NBN’s call of the wild
I’D PUT OFF MOVING ONTO THE NBN FOR QUITE A WHILE BECAUSE … I’D HEARD ALL THE HORROR STORIES AND COUPLED WITH THE FACT THAT I HAVEN’T MET A PIECE OF TECHNOLOGY THAT LIKES ME, I HAD WAITED AS LONG AS POSSIBLE.
IWISH to accept this best director’s award on behalf of anyone who has ever felt phone rage. “My movie called Die Telecommunications Company, Die is a tribute to the thousands of average Australians who have had to go through the process of getting the NBN installed and it hasn’t gone smoothly. The script was inspired by true events. “I’m so proud of actor Jack Nicholson who played my part so brilliantly and really captured how one flew over my cuckoo’s nest. “I’d put off moving onto the NBN for quite a while because in my former life as an editor I’d heard all the horror stories and coupled with the fact that I haven’t met a piece of technology that likes me, I had waited as long as possible. “I knew in the back of my mind it wouldn’t go well so when the employee from my telecommunications company told me technicians could hook up NBN without me being home I was thrilled. A win for me. But that’s where the albeit short winning streak ended.
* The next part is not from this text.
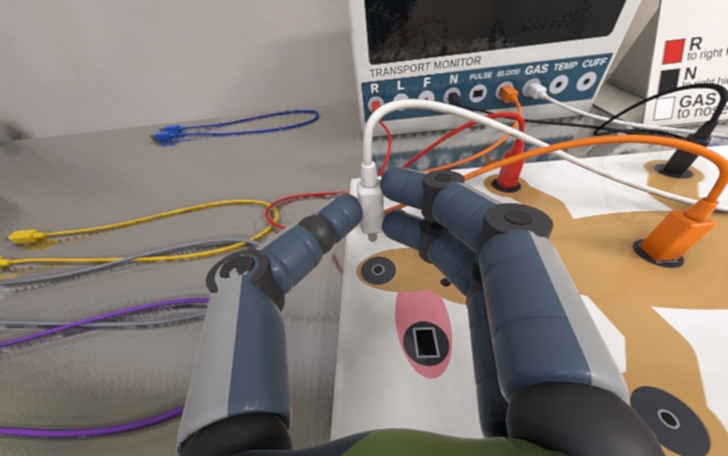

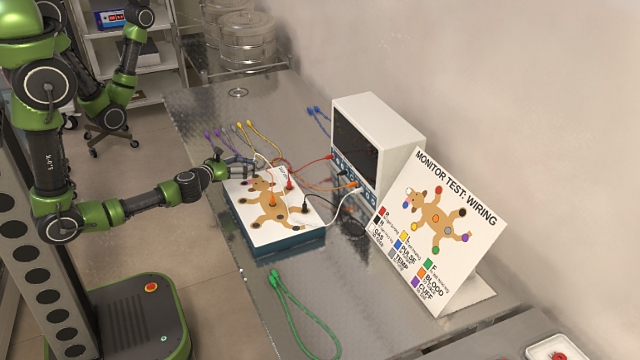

“It took more than an agonising hour in the shop on a Sunday afternoon for the lovely employee to try and log an appointment into the computer. But there were computer issues. In the end I left and he rang the next day to say it was all sorted now and that I didn’t even need a new modem; the one I had would work. ‘How easy was that?’, I thought.
“It’s a semi-interesting, slightly drawnout start to the movie but the tension really starts to build the day of the appointment. The technicians come and go and the old Wi-Fi is cut. Frustratingly, nothing happens when cables are plugged into the old modem.
“Three frustrating days without the internet and several attempts to get through on the company’s helpline start to turn me/Jack into a psycho.
“On Freaky Friday there is success and finally a real person on the phone to talk to and try to find out why NBN isn’t working. Almost one-and-a-half hours of plugging cables into holes that don’t exist, turning electricity on and off, smashing plates to relieve the pressure, a three-year-old singing Let It Go at the top of her voice and a phone operator thanking me for my patience after each of the FOUR TIMES I’M PUT ON HOLD was finally too much.
“I know it’s a confronting final scene when Jack rips the phone off the wall and wraps the cord around his daughter’s Winnie the Pooh and straps him to the balcony railing but I think it’s a defining moment. The final straw for Jack was being told he had an old modem and that he would have to wait another week for a new one to be sent to him.
“You’ll be happy to know I‘ll probably make a sequel called The New Modem Went Missing In The Mail. “Thank you and peace to you all.”